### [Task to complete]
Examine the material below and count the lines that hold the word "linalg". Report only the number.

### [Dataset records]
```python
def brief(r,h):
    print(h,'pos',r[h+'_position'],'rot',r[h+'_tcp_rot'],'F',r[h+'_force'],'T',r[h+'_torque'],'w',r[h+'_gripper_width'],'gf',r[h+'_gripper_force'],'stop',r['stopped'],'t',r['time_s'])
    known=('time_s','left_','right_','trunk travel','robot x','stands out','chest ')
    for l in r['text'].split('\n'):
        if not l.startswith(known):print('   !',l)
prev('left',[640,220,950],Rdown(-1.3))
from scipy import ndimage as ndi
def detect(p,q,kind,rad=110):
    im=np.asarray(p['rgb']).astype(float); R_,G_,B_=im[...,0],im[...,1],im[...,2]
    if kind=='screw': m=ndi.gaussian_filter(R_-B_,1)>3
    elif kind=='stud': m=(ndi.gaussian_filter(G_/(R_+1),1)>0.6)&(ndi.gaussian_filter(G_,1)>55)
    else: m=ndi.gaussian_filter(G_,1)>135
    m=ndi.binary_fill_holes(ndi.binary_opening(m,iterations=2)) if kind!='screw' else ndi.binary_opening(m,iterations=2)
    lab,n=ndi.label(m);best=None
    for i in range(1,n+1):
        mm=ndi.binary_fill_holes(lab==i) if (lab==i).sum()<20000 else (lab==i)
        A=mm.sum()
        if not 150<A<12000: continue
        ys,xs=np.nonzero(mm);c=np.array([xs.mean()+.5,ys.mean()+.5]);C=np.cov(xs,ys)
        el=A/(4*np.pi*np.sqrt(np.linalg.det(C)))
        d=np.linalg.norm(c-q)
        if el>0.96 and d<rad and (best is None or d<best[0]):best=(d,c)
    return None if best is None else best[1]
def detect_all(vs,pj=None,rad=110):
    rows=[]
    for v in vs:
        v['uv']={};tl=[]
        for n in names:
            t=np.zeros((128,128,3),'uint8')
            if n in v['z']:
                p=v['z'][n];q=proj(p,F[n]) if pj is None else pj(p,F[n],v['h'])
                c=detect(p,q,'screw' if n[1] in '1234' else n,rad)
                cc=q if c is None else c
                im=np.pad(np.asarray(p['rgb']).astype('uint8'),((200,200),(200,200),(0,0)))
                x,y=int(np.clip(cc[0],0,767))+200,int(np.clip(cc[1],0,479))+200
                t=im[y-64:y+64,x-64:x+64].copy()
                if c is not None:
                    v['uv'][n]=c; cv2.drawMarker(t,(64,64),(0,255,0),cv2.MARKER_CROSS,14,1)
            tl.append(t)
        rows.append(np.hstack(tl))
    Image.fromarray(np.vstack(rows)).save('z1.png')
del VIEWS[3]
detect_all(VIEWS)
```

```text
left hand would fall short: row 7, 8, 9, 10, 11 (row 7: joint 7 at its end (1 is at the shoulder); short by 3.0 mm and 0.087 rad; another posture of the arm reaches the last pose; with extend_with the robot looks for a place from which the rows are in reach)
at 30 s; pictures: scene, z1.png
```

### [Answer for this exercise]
2